India, China growth to cushion deepening recession: World Bank

June 22nd, 2009 - 7:49 pm ICT by IANS  

By Arun Kumar
Washington, June 22 (IANS) Warning that the world is entering an era of slower growth, the World Bank Monday said that without India and China, the developing countries’ output would shrink 1.6 percent.

But with the two Asian engines of growth included, developing countries are expected to grow by only 1.2 percent this year, after 8.1 percent growth in 2007 and 5.9 percent growth in 2008.

India’s economy was forecast to expand 5.1 percent in 2009 and by 8.0 percent in 2010, while China’s forecast was for 7.2 percent followed 7.7 percent, according to the Global Development Finance 2009 report released Monday.

The latest World Bank forecasts on gross domestic product (GDP) were published to coincide with a three-day Annual Bank Conference on Development Economics that opened Monday in Seoul.
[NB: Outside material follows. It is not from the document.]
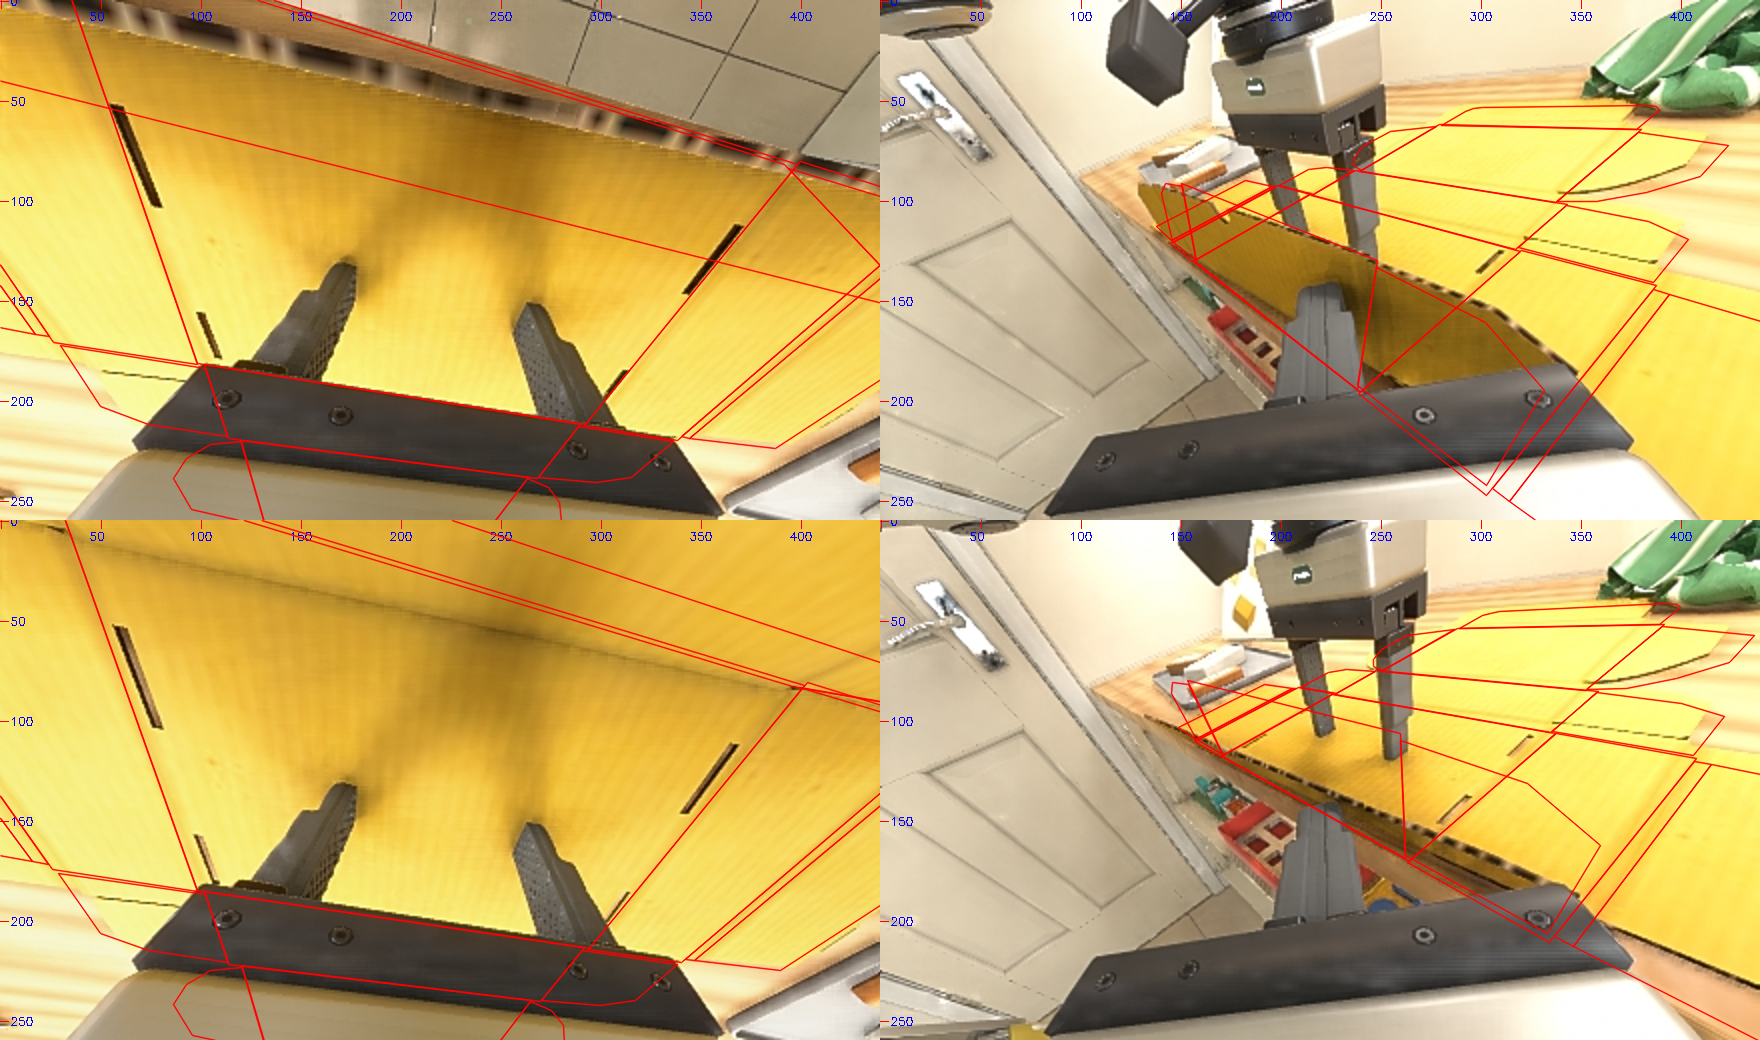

“When China and India are excluded, GDP in the remaining developing countries is projected to fall by 1.6 percent, causing continued job losses and throwing more people into poverty,” the Bank said.

“Global growth is also expected to be negative, with an expected 2.9 percent contraction of global GDP in 2009,” it said, warning that with the world entering an era of slower growth, a tighter and more effective oversight of the financial system would be required.

Global GDP growth is expected to rebound to 2 percent in 2010 and 3.2 percent by 2011.

In developing countries, growth is expected to be higher, at 4.4 percent in 2010 and 5.7 percent in 2011, albeit subdued relative to the robust performance prior to the current crisis.

Amid the worst global financial and economic crisis in seven decades, the multilateral institution eight days ago lowered its outlook on global growth, to a contraction of 3.0 percent this year.

The development lender’s preceding forecast, published in late March, put developing countries’ annual growth at 2.1 percent, and at zero if China and India were excluded.

“The global recession has deepened,” said the report warning that economic damage to developing countries “has been much deeper and broader than previous crises”.

“Unemployment is on the rise, and poverty is set to increase in developing economies,” it said.